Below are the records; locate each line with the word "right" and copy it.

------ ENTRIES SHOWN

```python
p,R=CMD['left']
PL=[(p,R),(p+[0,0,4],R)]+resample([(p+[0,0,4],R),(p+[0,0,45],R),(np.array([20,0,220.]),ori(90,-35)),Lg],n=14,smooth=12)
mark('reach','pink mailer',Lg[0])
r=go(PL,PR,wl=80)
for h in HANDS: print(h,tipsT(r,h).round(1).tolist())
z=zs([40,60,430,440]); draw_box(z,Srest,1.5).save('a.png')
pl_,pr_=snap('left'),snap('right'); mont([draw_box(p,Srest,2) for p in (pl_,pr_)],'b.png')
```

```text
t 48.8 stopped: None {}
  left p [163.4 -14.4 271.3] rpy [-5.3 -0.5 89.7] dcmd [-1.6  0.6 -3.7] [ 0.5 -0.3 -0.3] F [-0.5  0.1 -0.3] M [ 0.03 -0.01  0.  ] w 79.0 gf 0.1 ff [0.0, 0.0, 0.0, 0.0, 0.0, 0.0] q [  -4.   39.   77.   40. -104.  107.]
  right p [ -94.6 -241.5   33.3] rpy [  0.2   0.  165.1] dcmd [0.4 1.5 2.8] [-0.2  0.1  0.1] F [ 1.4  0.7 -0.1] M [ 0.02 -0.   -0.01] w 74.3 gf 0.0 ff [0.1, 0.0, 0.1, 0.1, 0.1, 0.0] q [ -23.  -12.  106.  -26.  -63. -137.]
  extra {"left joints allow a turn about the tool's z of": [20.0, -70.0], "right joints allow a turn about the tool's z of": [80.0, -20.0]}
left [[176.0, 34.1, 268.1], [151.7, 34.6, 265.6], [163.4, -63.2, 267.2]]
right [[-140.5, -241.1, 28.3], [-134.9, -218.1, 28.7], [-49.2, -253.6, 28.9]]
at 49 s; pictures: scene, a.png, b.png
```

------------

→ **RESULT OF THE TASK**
pl_,pr_=snap('left'),snap('right'); mont([draw_box(p,Srest,2) for p in (pl_,pr_)],'b.png')
  right p [ -94.6 -241.5   33.3] rpy [  0.2   0.  165.1] dcmd [0.4 1.5 2.8] [-0.2  0.1  0.1] F [ 1.4  0.7 -0.1] M [ 0.02 -0.   -0.01] w 74.3 gf 0.0 ff [0.1, 0.0, 0.1, 0.1, 0.1, 0.0] q [ -23.  -12.  106.  -26.  -63. -137.]
  extra {"left joints allow a turn about the tool's z of": [20.0, -70.0], "right joints allow a turn about the tool's z of": [80.0, -20.0]}
right [[-140.5, -241.1, 28.3], [-134.9, -218.1, 28.7], [-49.2, -253.6, 28.9]]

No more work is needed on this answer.